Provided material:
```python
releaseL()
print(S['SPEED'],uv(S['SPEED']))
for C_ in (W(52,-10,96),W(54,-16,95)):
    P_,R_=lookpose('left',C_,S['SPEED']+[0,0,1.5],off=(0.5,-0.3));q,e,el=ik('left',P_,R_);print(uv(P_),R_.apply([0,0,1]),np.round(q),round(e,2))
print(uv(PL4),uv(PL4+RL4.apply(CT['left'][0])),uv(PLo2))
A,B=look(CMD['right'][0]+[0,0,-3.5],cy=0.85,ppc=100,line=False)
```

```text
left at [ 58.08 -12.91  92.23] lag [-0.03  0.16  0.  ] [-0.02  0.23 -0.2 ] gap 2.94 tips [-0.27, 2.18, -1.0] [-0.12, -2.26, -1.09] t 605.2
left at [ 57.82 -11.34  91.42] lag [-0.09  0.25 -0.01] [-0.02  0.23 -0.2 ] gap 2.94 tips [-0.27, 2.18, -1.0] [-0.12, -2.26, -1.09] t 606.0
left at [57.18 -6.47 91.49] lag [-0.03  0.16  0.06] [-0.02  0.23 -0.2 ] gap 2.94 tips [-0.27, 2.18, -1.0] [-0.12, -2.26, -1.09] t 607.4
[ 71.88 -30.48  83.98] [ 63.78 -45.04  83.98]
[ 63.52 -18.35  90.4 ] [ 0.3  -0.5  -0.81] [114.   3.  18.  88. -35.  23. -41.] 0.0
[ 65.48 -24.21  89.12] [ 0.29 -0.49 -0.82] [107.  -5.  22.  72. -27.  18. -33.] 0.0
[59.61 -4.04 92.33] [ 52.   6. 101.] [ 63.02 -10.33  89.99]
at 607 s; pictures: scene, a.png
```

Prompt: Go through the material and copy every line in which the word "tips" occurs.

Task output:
left at [ 58.08 -12.91  92.23] lag [-0.03  0.16  0.  ] [-0.02  0.23 -0.2 ] gap 2.94 tips [-0.27, 2.18, -1.0] [-0.12, -2.26, -1.09] t 605.2
left at [ 57.82 -11.34  91.42] lag [-0.09  0.25 -0.01] [-0.02  0.23 -0.2 ] gap 2.94 tips [-0.27, 2.18, -1.0] [-0.12, -2.26, -1.09] t 606.0
left at [57.18 -6.47 91.49] lag [-0.03  0.16  0.06] [-0.02  0.23 -0.2 ] gap 2.94 tips [-0.27, 2.18, -1.0] [-0.12, -2.26, -1.09] t 607.4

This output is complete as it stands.